Das heißt aber nicht, dass Residence-Programme nur an Orten interessant sind, deren kulturelle Infrastruktur noch Entwicklungsbedarf hat – auch in Städten mit einem reichen kulturellen Angebot, ermöglichen Residence-Programme einen neuen gesellschaftlichen Diskurs und schaffen neue Begegnungsräume. Der Verein KulturKontakt Austria hat mit seinem Artists-in-Residence-Programm eine Brücken zu den Schulen geschlagen: Artists-go-to-school verschafft den KünstlerInnen interessante und ungewöhnliche Einblicke in das gesellschaftliche Leben des Gastlandes und in den Alltag. Den SchülerInnen und LehrerInnen gibt es die Möglichkeit zu einem Dialog mit VertreterInnen anderer Kulturen und Sprachwelten, nicht selten mit solchen aus den Herkunftsländern vieler SchülerInnen. So bieten sich ihnen neue Identifikationsmöglichkeiten, dieses Zusammentreffen trägt bei zu einem neuen kulturellen (Selbst)Bewusstsein. Über diese gemeinsame Erfahrung kann auch das Verständnis für einander unter den SchülerInnen verbessert werden. 
Selbstverständlich aber ist der Erfolg für beide Seiten – den Gastgebern wie den KünstlerInnen – nicht. Erfolgreich sind solche Programme, wenn bestimmte Parameter berücksichtigt werden. 

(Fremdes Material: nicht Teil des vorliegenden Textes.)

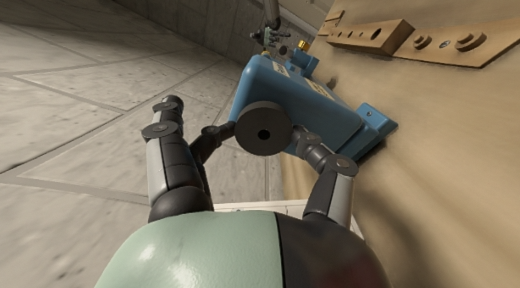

Was muss also an Voraussetzungen geschaffen werden, um solches zu erreichen? Was ist notwendig an materieller Infrastruktur und finanzieller Ausstattung? Genauso wichtig sind aber auch die Haltung und die Bereitschaft, sich auf diese Begegnungen mit dem jeweils Fremden voll und ganz einzulassen. GastgeberInnen haben angemessene Wohnund Arbeitsmöglichkeiten bereitzustellen. Es ist für eine umfassende Betreuung der Gäste zu sorgen – die Qualität eines Residence-Programmes steht und fällt nicht mit der Höhe des Stipendiums, sondern mit der Qualität der Betreuung (wobei damit nicht die Notwendigkeit eines Stipendiums klein geredet werden soll). 

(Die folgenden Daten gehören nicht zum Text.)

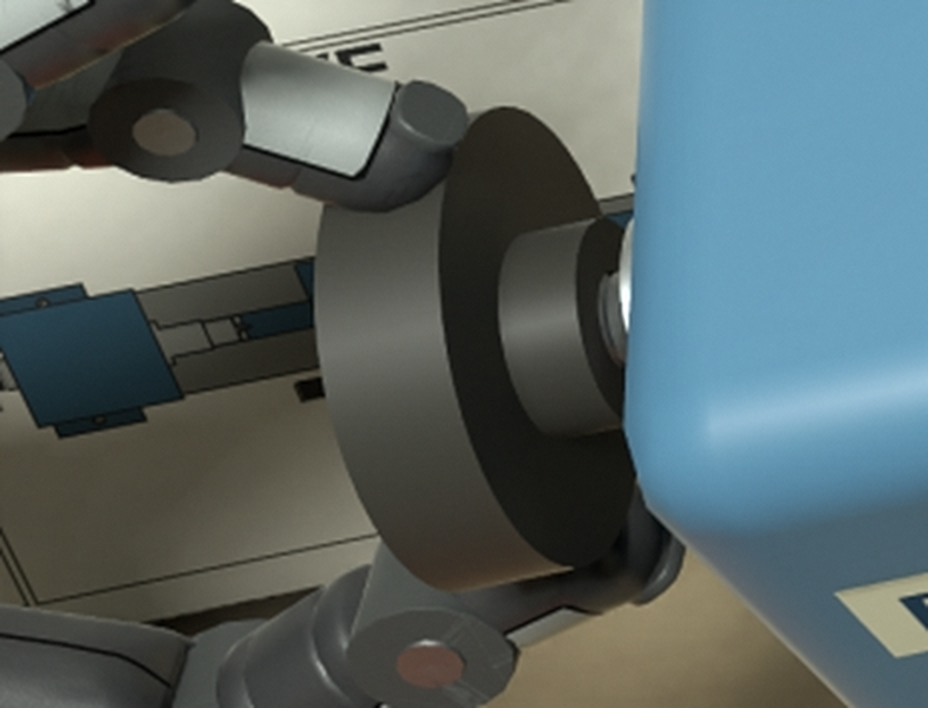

Die eingeladenen KünstlerInnen müssen die Möglichkeit haben, ihre Arbeiten zu präsentieren und öffentlich zu machen, es braucht Unterstützung bei der Kontaktsuche und der persönlichen Vernetzungsarbeit. 
Für die Anerkennung eines Residence-Programmes sind Ausschreibung, aber auch ein transparentes Auswahlverfahren unerlässlich.
Aber auch die KünstlerInnen haben ihren Beitrag zu leisten – nicht jedes Residence-Programm ist (selbst wenn der Ort verführerisch sein mag und schon immer besucht werden wollte) das richtige. Es gilt vorab zu prüfen, was geboten wird und was nicht, es gilt genauso zu prüfen, was ich bereit bin einzubringen in diesen Dialog. Residence-Programme bedeuten für alle Beteiligten Beziehungsarbeit. Blauäugig also sollte man in keines dieser Programme stolpern, je besser vorbereitet man in eine Residency geht, umso erfolgreicher wird diese sein. Artist-in-Residence-Programme sind ein interessanter und nicht zu unterschätzendes kulturpolitisches Instrument. Die Bandbreite ist unendlich groß, und für jeden Standort lassen sich interessante Angebote entwickeln. Residence-Programme müssen ernst genommen und mit Seriosität und großer Umsicht betrieben werden, ein Residence-Programm darf nicht zu einer kulturtouristischen Maßnahme verkommen und darf nicht mit einer Art von Standortwerbung verwechselt werden.